My psychiatrist told me at one of our meetings that I will be on these medications for the rest of my life. Maybe he is right; there is only one way to find out. I have been on a lower dose for over two months now and it has been an interesting and at times a terrible experience.

The first thing I noticed on the lower dose was the heightened emotional range I was capable of experiencing. Both the positive and negative emotions became more intense. You’d think it would be great to experience more intense positive emotions but at times I was so overwhelmed with excitement that I had to stop doing the things I enjoy.

The next change I noticed was the reduction of the anxiety that had been plaguing me for so long. That was a pleasant and unexpected bonus. Of course I found myself to be less drowsy and consequently less reliant on coffee to fuel my day. However over the past weeks I have been experiencing some negative symptoms.
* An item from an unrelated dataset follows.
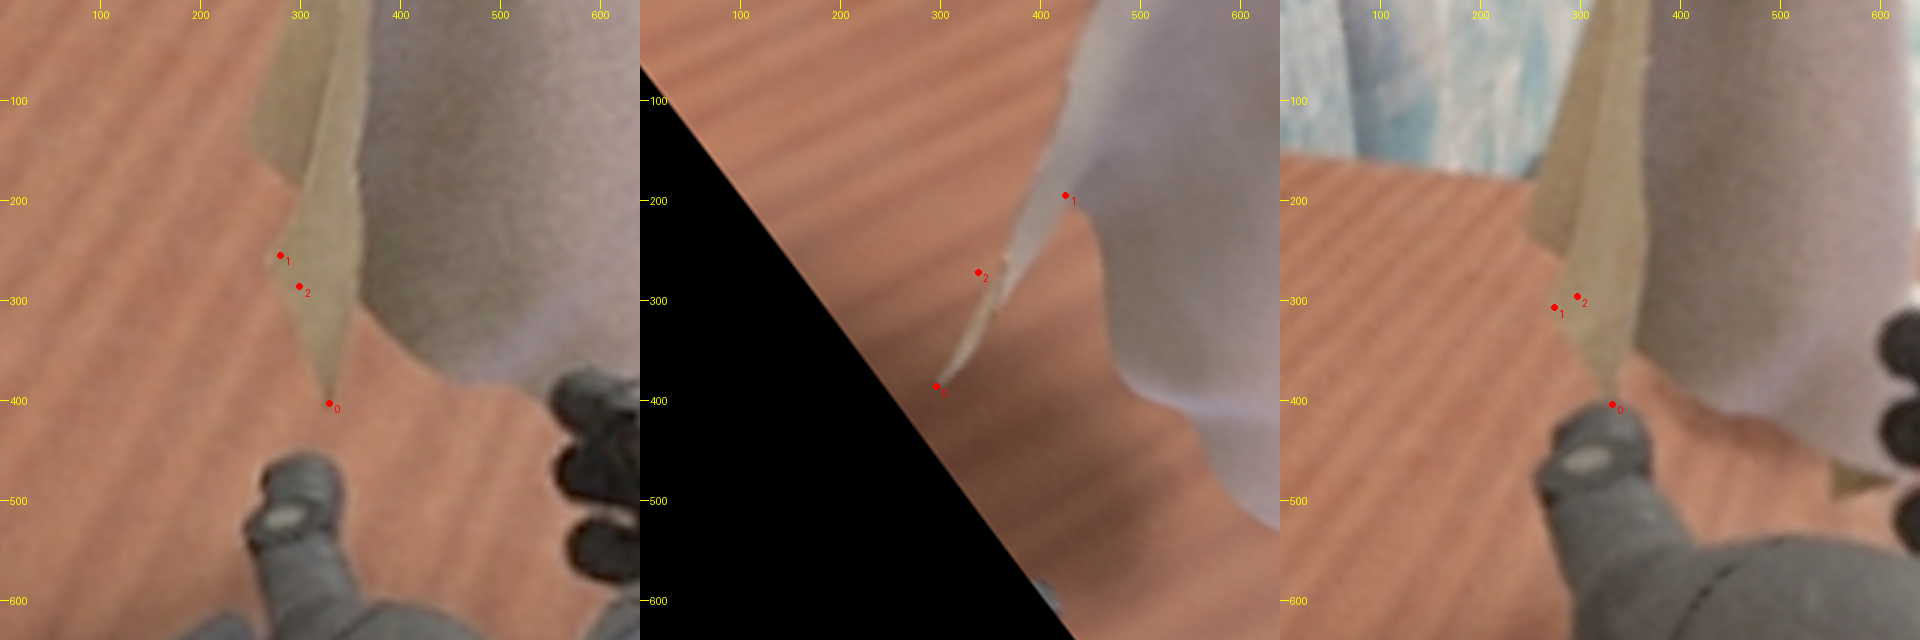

I’ve been having feelings of distress. I’ve been feeling out of control. The noise in my head is sometimes unbearable. Seemingly insignificant things such as accidentally breaking a cup can throw me completely. I have been told that my body just needs to get used to it, which I sincerely hope is true.

For a long time I had been going along under the assumption that my brain is broken and that something isn’t right up there. But is this the case? Of course it could be but I’d rather believe that I am not damaged and that instead maybe it’s my environment that is.

That could just be wishful thinking on my part. I have now come to see that I live in an imperfect civilisation and that my brain hasn’t evolved to deal with the modern world so it’s not surprising that it struggles.

I recognise the intrusive images and words that I experience (as though they are injected into me) as part of my makeup. They can be distressing and at times I wonder if they really are my thoughts, feelings and desires. Over time I have come to realise that they are all mine – although that doesn’t mean for one second that I have to agree with them (that’s not as easy as it sounds).

I have been told not to look too far ahead; just to concentrate on the next few footsteps. I am still unable to work (even voluntarily for two hours a week) – especially now that I am dealing with my lower dose, which, as you can imagine is very frustrating. I see the people around me progressing whilst I stagnate. I have to remind myself that I am also progressing and that I shouldn’t measure myself by the rule of others.

I have been on a very long and difficult journey and it is important to keep telling myself that I have done well to get this far. I don’t know where my path will lead from now but I am hoping that the lower dose works out.